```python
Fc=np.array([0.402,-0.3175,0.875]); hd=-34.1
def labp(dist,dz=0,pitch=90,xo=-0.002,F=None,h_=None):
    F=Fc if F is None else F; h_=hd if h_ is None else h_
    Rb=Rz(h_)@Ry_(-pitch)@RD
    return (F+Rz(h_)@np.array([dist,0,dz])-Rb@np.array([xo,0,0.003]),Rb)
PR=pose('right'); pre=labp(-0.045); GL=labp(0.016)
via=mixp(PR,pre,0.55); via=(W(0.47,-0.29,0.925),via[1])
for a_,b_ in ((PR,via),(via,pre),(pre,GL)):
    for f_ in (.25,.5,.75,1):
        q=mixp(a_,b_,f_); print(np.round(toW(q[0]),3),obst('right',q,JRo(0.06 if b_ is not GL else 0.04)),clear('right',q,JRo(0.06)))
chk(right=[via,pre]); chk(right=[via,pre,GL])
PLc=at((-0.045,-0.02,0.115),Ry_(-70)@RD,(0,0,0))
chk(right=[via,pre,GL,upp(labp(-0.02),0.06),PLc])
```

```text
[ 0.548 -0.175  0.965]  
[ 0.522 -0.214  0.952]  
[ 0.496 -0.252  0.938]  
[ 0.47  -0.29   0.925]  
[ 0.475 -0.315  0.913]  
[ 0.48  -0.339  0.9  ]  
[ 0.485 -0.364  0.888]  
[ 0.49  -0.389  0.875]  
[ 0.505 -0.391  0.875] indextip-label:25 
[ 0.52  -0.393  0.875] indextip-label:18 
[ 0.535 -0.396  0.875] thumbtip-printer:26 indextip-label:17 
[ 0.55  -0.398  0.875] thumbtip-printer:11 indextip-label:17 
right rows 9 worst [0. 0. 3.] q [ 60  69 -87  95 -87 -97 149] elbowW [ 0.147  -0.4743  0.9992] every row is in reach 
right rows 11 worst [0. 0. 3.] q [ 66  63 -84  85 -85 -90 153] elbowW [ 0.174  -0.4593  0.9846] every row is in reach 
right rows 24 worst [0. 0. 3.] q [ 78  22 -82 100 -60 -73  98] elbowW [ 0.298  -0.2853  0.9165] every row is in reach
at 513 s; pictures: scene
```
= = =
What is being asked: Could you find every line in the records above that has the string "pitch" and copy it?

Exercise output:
def labp(dist,dz=0,pitch=90,xo=-0.002,F=None,h_=None):
    Rb=Rz(h_)@Ry_(-pitch)@RD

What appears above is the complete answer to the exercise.